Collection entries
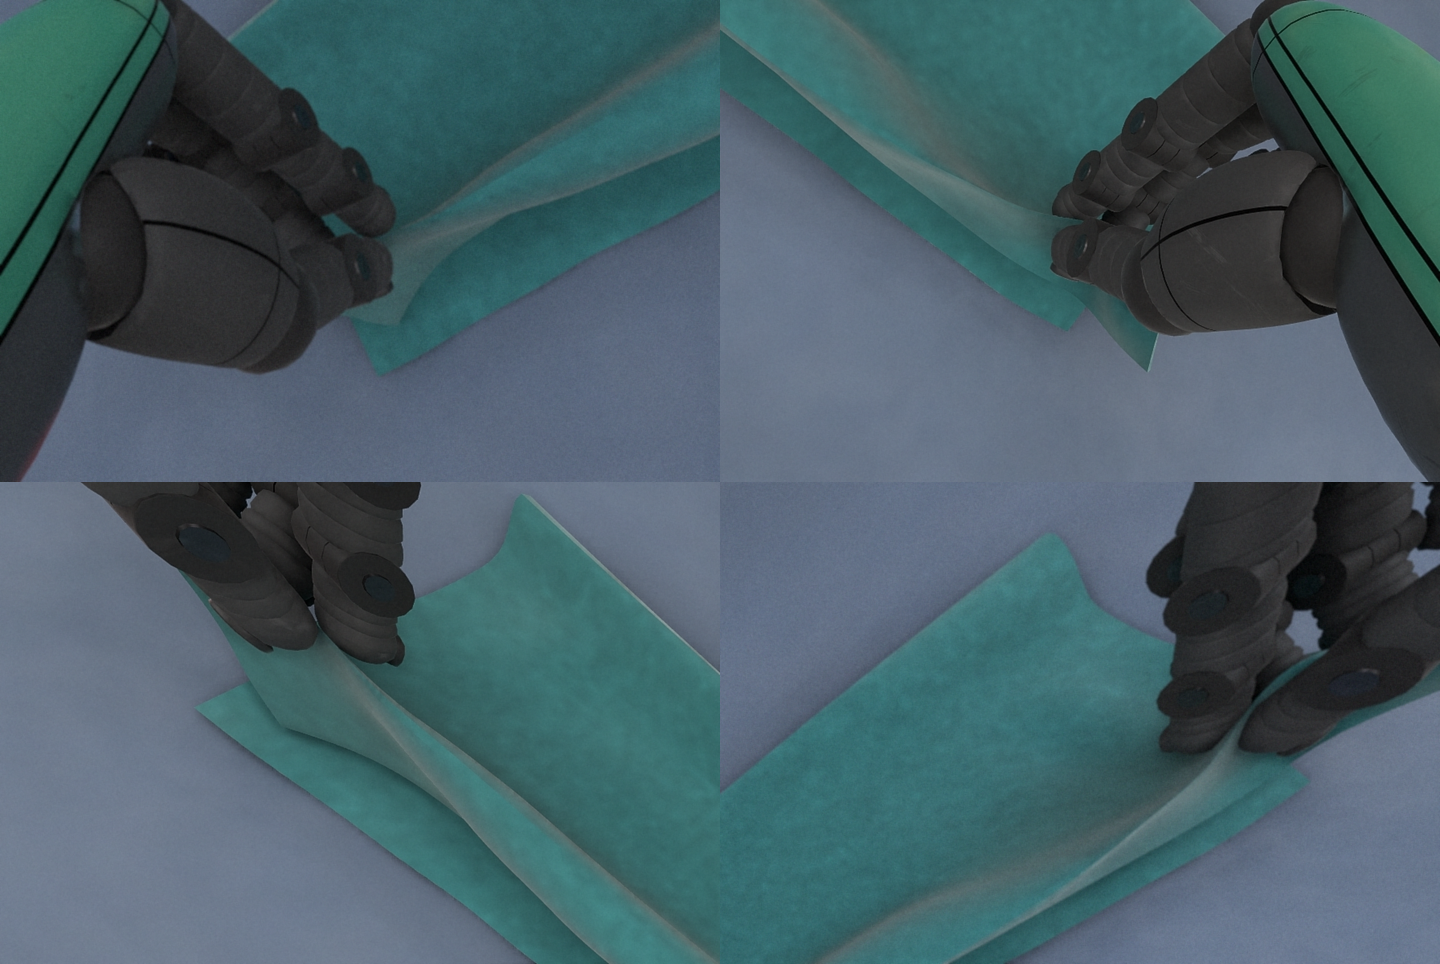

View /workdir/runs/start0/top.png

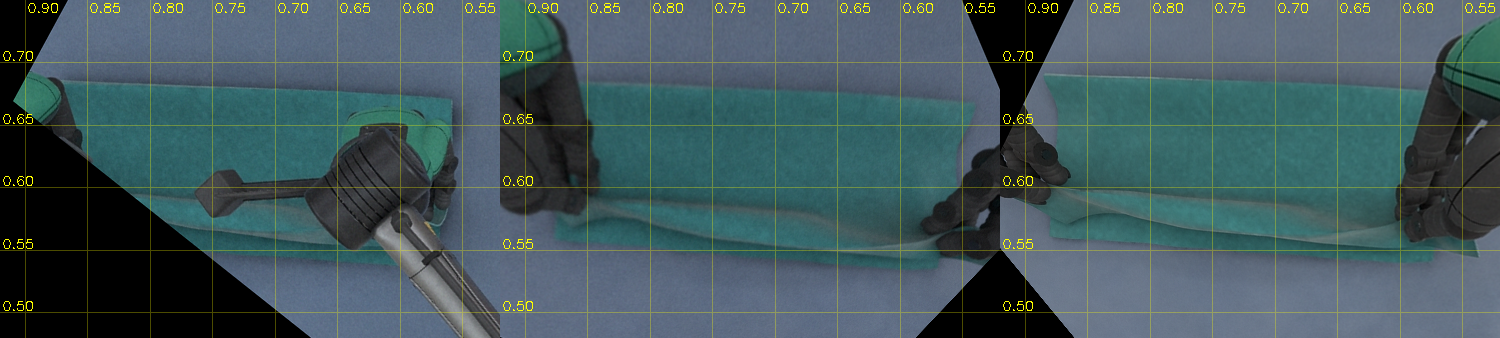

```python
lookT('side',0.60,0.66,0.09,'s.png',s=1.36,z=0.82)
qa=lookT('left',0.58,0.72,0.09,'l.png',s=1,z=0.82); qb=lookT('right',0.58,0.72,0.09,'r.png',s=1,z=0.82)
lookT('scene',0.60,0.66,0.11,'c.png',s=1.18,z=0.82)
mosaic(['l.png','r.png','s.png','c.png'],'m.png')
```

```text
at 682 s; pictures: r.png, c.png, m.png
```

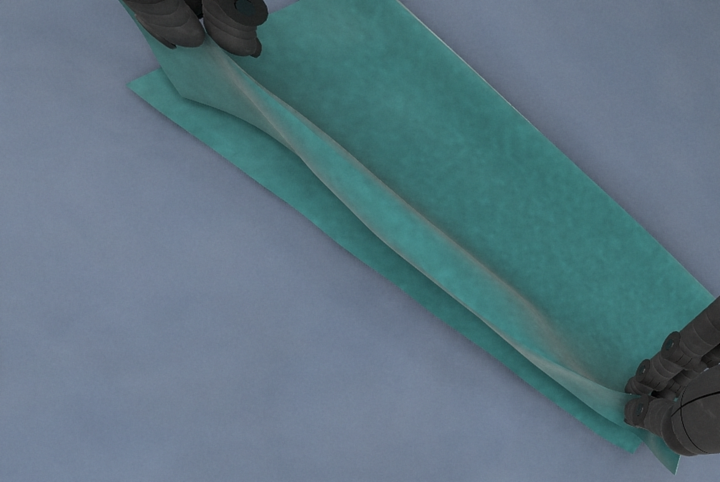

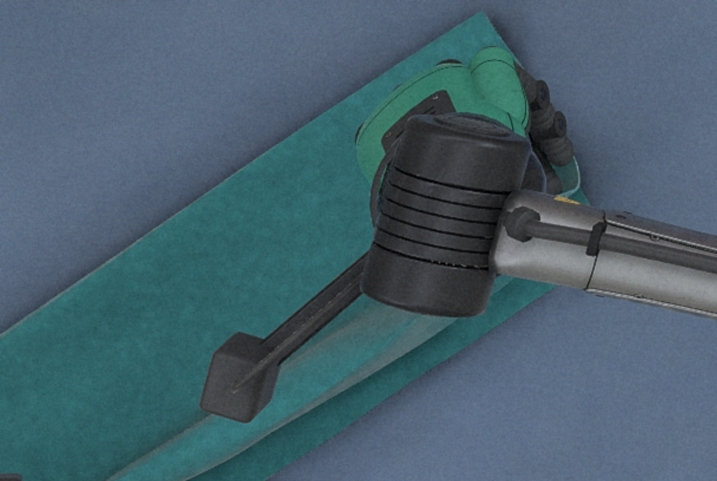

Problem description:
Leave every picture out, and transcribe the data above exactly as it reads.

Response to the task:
View /workdir/runs/start0/top.png


```python
lookT('side',0.60,0.66,0.09,'s.png',s=1.36,z=0.82)
qa=lookT('left',0.58,0.72,0.09,'l.png',s=1,z=0.82); qb=lookT('right',0.58,0.72,0.09,'r.png',s=1,z=0.82)
lookT('scene',0.60,0.66,0.11,'c.png',s=1.18,z=0.82)
mosaic(['l.png','r.png','s.png','c.png'],'m.png')
```

```text
at 682 s; pictures: r.png, c.png, m.png
```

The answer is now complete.